Thursday, April 24, 2008

Those One-Dollar Photos - Are They Any Good?

If you check out the magazines on the rack at Wal-mart or the airport, or the books at Barnes & Noble, or your teen's high school textbook, you'll find they include very few "generic" pictures. (Generic, meaning general, non-specific images that can be used as layout fillers, general illustrations, or ad backgrounds.)

It's not that editorial photo editors don't like microstock generic photos (if they had a job at an ad agency they'd love them), but rather that an editor's job is to match the targeted content of the text in the magazine or book with specific photographs. Simple as that.

A customer who buys a book or magazine expects on-target information in the special-interest periodical, book, or publication -and that includes not only the text, but also the photo illustrations.

Putting a generic $1 photo in their layout opens up the possibility of a catastrophe for the photo researcher or editor. Like what? Well, the same microstock photo might appear elsewhere, in a public brochure, newspaper or magazine advertisement, or worst-case scenario, in a competitor's publication.

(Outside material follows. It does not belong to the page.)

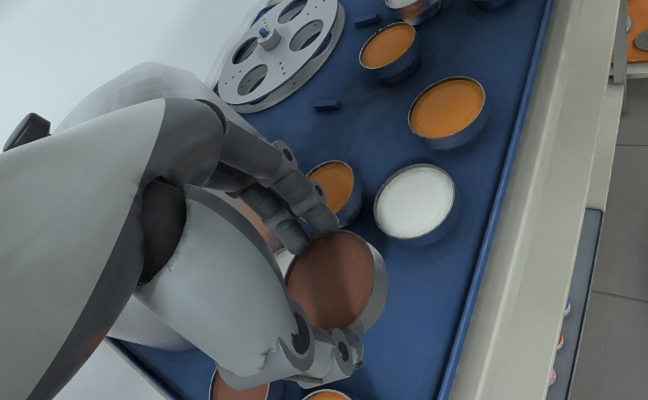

Persons who invest in a publication, book, magazine, textbook, coffee table book, etc. expect exclusivity. They don't expect to see the same photo used elsewhere.

Many a fledgling photo editor has been burned in the early days of microstock photography, when they jumped on this source of inexpensive photos and used a picture that a month later (or the same month!) was used elsewhere in the publishing world. There's a saying in the photo research arena, "If the photo costs a dollar, it could also cost your job." Publishers want to give their readers distinctive, relevant, well-researched text and photos. That's how they stay in business.

False Alarm

The perceived threat of competition from $1 pictures available on the Internet lessens even more when you look at what's happening when it comes to the selling of your editorial stock images.

On the photographer's side, editorial stock photographers have learned to personally keyword their photos with targeted words that guide the photo researcher to their site or a site like the PhotoSourceBANK, which has guaranteed high buyer traffic.

Photobuyers have discovered they can use the Internet to find the best, exact, exclusive photo for their publishing project. Using a text description and a popular search engine such as Google, Yahoo, or MSN, they type a "long tail search" (using several words to describe what they need) into the search bar*. This connects the buyers to photographers' websites or sites that make the work of many photographers available.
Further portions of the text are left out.